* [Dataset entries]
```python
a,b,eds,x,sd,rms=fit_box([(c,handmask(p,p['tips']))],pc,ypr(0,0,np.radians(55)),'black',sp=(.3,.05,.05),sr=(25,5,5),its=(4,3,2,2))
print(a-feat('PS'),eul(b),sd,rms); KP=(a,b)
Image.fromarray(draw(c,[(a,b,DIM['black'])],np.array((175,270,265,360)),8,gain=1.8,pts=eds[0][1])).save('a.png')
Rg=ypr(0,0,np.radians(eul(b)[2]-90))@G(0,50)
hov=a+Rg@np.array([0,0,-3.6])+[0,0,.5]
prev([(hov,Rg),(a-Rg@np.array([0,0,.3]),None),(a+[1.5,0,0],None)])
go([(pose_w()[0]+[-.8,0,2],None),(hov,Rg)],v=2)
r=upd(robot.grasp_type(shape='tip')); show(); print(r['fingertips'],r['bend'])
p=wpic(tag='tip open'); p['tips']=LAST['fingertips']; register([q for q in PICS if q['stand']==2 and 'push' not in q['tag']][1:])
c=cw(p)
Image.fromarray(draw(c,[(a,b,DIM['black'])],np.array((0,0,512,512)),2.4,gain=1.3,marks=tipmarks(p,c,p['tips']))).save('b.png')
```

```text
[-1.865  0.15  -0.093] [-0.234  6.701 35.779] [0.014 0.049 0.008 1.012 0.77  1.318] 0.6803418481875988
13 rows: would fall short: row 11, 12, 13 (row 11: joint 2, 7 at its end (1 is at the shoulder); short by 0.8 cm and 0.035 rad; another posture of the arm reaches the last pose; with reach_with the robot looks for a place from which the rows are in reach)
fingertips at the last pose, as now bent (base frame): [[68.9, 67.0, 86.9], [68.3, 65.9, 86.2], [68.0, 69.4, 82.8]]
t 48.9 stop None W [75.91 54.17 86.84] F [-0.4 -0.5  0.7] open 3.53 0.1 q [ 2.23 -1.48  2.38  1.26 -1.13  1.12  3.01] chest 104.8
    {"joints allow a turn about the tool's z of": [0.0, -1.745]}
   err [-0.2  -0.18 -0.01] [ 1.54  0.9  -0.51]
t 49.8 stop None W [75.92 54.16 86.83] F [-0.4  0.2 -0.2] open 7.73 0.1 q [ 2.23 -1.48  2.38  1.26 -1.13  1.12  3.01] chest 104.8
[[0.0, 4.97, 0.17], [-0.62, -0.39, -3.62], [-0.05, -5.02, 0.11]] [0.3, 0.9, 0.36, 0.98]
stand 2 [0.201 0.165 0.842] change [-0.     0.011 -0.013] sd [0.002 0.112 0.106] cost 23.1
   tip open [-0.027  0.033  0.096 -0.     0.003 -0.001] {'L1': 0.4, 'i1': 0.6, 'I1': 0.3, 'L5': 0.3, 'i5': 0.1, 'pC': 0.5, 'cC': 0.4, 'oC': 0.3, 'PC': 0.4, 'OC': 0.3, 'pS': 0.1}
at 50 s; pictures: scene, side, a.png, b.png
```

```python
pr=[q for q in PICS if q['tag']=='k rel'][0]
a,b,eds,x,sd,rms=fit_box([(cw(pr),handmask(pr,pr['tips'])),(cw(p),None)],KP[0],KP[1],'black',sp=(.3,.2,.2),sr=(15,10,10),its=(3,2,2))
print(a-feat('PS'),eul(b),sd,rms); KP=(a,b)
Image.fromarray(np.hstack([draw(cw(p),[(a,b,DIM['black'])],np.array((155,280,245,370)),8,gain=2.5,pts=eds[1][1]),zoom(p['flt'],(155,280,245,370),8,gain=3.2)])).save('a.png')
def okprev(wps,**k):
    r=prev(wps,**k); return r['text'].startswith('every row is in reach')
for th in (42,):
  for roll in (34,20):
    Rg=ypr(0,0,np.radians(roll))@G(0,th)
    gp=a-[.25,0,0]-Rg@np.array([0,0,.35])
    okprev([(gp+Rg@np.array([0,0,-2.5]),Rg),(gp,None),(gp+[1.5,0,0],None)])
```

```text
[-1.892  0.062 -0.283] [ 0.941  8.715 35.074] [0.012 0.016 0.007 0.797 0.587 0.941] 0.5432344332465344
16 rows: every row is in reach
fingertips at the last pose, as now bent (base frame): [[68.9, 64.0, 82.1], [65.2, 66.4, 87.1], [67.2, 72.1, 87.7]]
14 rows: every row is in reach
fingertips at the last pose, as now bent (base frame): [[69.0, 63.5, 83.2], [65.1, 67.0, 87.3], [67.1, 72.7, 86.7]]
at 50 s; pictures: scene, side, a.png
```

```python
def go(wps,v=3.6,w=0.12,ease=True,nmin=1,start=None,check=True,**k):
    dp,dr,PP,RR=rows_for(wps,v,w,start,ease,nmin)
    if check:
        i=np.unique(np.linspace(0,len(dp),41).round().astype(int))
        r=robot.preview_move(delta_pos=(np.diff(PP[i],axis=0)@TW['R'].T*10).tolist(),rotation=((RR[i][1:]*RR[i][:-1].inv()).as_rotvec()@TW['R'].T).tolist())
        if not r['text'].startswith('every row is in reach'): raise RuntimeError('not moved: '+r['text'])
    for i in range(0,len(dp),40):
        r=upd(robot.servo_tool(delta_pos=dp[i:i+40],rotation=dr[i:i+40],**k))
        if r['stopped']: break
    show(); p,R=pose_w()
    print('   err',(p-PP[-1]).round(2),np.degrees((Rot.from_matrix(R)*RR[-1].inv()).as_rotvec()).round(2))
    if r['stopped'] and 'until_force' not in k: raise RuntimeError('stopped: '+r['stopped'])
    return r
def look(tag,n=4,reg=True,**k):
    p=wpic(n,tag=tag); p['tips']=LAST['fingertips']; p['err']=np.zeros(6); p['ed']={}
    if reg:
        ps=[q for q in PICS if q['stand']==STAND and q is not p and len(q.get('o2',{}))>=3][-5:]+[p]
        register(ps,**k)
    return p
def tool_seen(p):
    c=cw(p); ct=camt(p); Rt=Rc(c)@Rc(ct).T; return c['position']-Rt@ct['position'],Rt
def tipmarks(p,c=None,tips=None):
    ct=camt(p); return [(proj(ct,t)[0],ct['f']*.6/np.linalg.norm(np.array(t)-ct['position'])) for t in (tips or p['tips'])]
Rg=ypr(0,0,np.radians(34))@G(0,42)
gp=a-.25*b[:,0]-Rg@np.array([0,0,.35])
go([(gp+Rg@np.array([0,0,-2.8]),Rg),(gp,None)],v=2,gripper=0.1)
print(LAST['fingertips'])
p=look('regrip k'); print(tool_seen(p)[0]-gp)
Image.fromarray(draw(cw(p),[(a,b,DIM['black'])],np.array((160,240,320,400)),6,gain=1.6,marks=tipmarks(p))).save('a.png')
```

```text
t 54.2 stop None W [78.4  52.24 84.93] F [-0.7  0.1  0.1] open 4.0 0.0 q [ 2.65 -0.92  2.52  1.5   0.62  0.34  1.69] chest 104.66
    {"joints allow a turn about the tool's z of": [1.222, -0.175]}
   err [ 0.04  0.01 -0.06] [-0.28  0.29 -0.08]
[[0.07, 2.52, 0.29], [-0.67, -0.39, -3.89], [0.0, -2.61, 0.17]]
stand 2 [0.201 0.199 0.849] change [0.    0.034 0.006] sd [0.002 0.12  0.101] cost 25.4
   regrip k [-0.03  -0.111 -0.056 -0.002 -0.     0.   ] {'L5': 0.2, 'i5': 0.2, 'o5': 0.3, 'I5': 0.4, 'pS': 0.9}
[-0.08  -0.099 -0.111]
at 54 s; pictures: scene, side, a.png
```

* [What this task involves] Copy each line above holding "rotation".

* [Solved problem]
        r=robot.preview_move(delta_pos=(np.diff(PP[i],axis=0)@TW['R'].T*10).tolist(),rotation=((RR[i][1:]*RR[i][:-1].inv()).as_rotvec()@TW['R'].T).tolist())
        r=upd(robot.servo_tool(delta_pos=dp[i:i+40],rotation=dr[i:i+40],**k))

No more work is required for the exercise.